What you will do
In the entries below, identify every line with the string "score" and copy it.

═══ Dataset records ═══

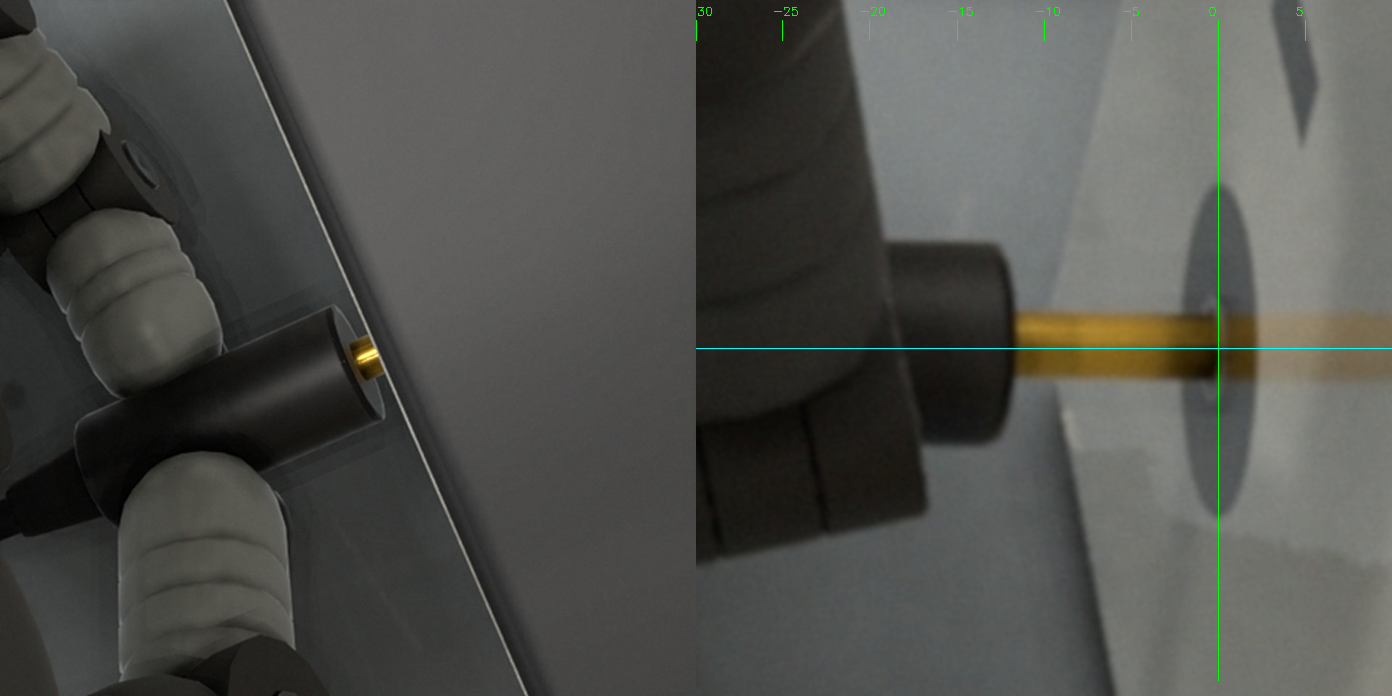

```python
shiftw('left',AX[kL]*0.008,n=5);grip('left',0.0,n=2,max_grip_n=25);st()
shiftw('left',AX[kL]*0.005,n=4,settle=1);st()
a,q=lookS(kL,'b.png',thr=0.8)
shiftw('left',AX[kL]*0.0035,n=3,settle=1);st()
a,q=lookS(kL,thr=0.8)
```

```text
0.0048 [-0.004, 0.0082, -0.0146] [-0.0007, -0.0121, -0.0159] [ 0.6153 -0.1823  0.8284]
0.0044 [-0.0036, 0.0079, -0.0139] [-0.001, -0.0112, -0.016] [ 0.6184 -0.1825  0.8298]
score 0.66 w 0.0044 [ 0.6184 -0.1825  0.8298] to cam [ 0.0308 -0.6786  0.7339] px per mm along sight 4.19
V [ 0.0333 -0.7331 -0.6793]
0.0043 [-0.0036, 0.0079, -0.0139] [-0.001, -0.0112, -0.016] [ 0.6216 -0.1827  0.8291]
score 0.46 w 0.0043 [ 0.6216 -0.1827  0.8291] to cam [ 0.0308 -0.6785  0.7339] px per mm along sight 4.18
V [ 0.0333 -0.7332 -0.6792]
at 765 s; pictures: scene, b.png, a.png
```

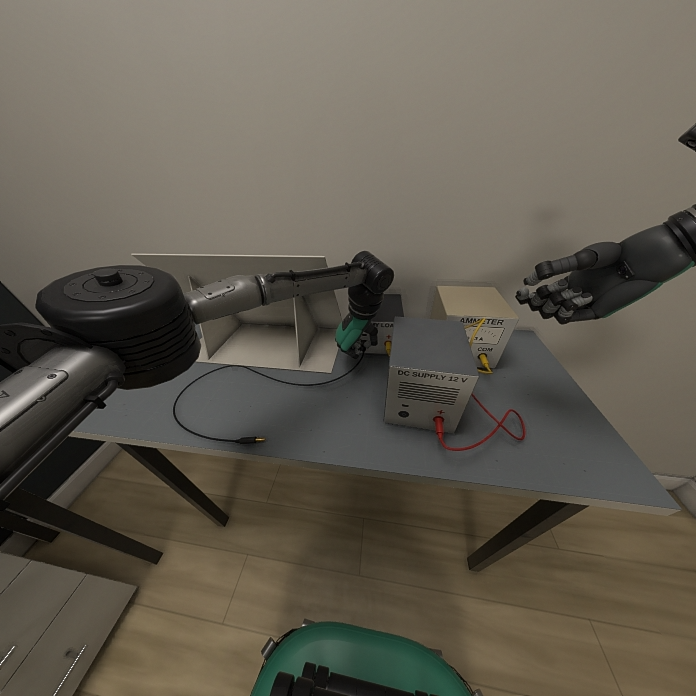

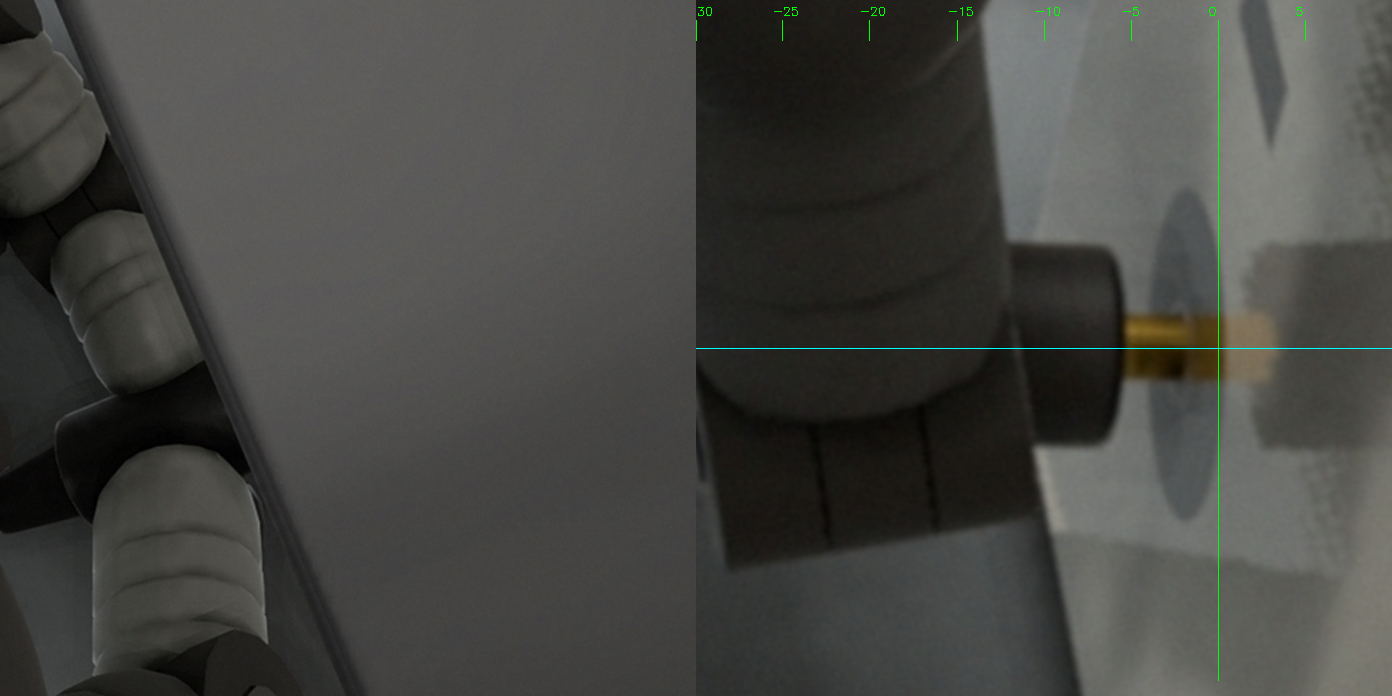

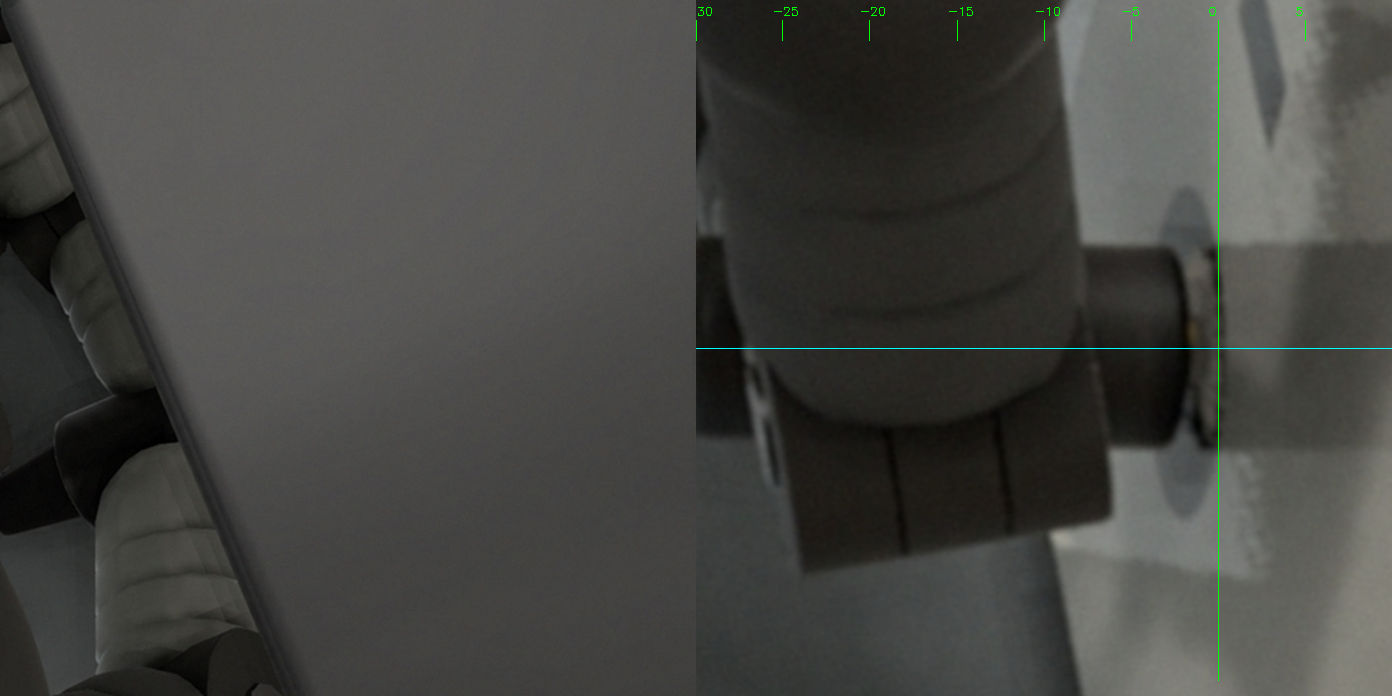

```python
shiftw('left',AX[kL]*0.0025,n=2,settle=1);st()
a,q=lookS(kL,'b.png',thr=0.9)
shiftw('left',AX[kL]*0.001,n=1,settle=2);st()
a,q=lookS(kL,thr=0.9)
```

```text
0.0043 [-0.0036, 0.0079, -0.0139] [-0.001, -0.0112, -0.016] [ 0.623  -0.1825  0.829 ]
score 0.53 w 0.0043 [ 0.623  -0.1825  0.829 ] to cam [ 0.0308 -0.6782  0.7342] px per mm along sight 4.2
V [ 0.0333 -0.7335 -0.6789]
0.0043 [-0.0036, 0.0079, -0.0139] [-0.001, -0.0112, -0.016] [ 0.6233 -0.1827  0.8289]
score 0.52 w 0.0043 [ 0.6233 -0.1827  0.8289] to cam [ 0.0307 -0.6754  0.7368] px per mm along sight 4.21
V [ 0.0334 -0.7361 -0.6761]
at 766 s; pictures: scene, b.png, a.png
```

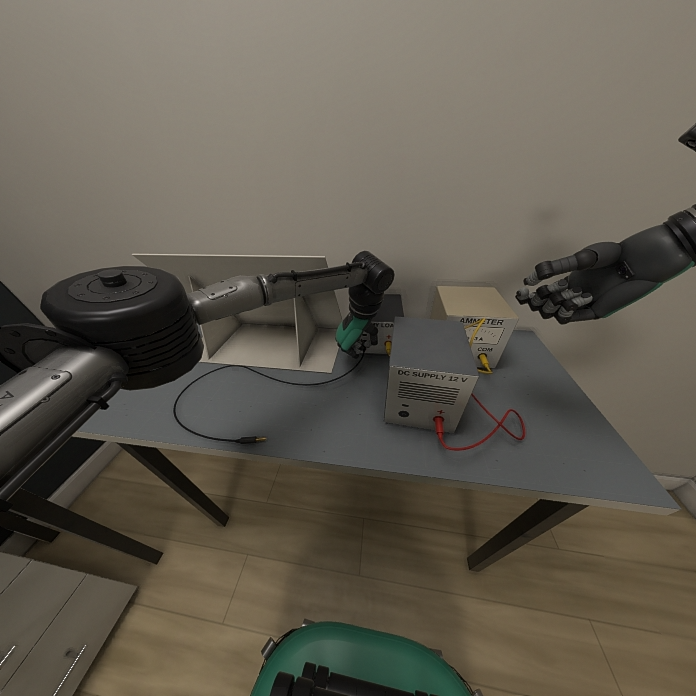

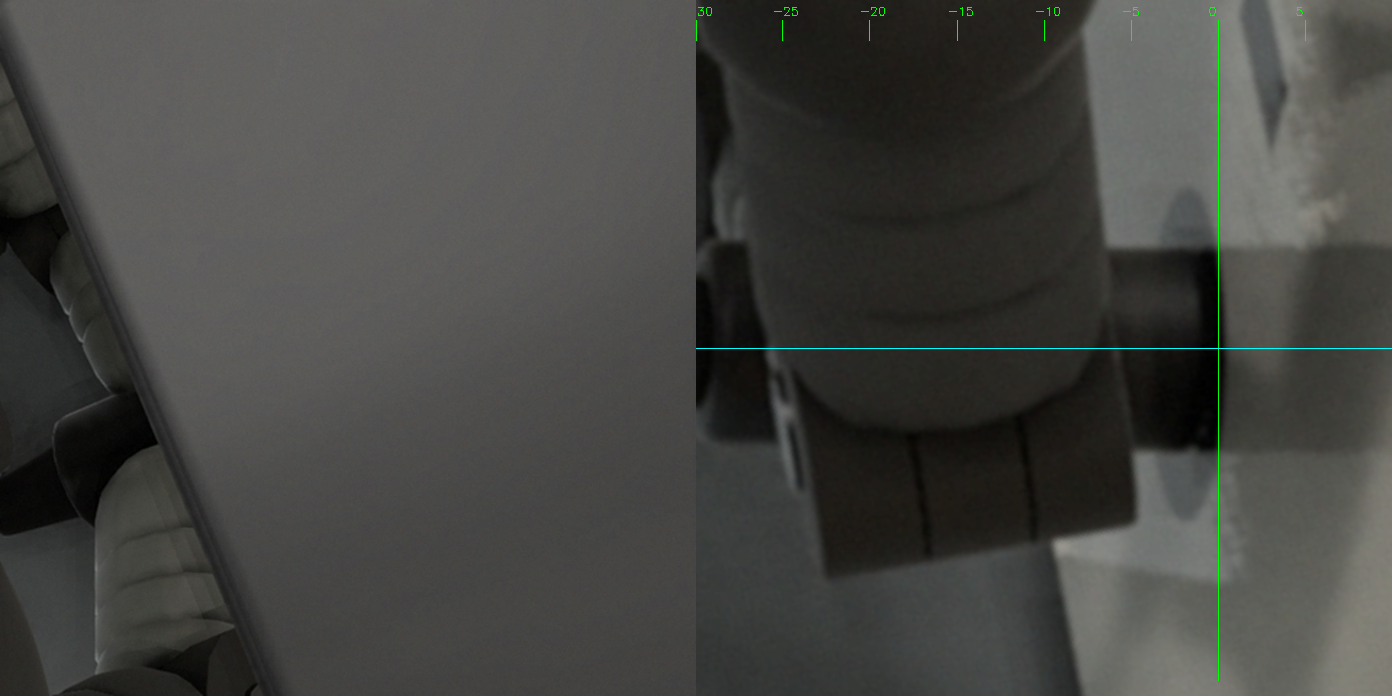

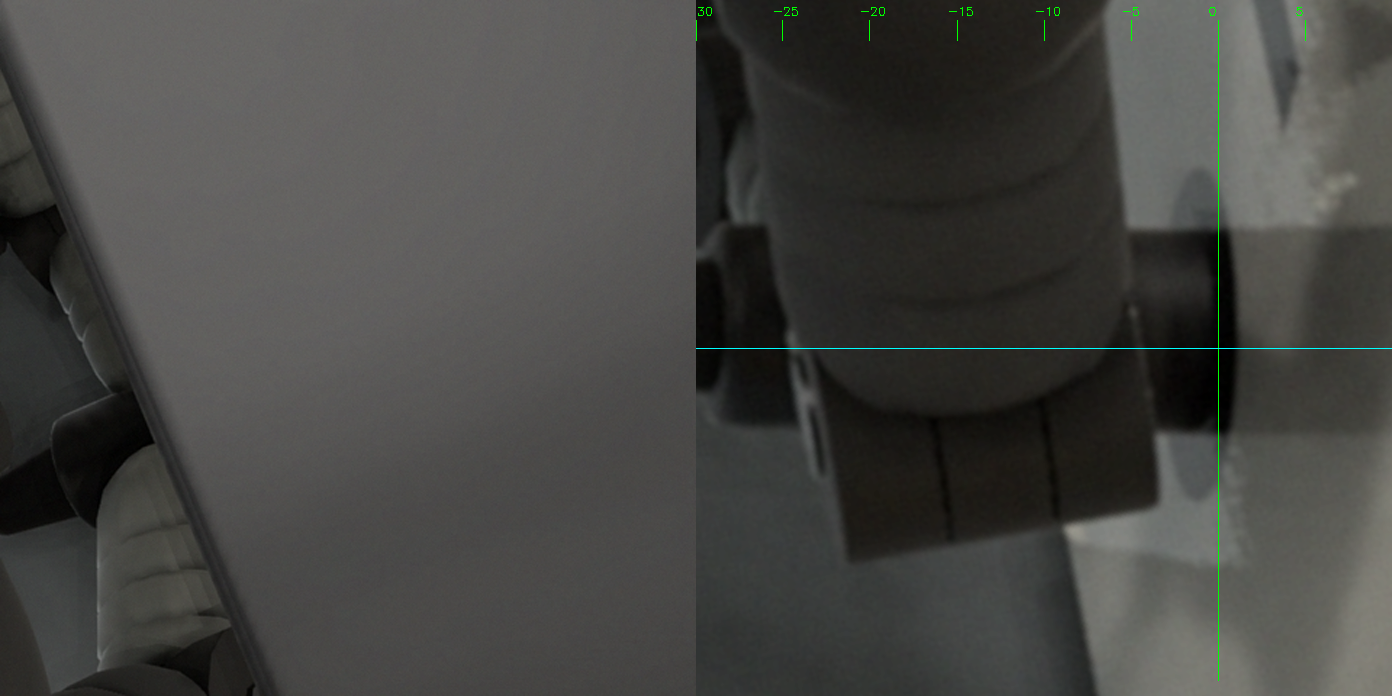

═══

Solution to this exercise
score 0.66 w 0.0044 [ 0.6184 -0.1825  0.8298] to cam [ 0.0308 -0.6786  0.7339] px per mm along sight 4.19
score 0.46 w 0.0043 [ 0.6216 -0.1827  0.8291] to cam [ 0.0308 -0.6785  0.7339] px per mm along sight 4.18
score 0.53 w 0.0043 [ 0.623  -0.1825  0.829 ] to cam [ 0.0308 -0.6782  0.7342] px per mm along sight 4.2
score 0.52 w 0.0043 [ 0.6233 -0.1827  0.8289] to cam [ 0.0307 -0.6754  0.7368] px per mm along sight 4.21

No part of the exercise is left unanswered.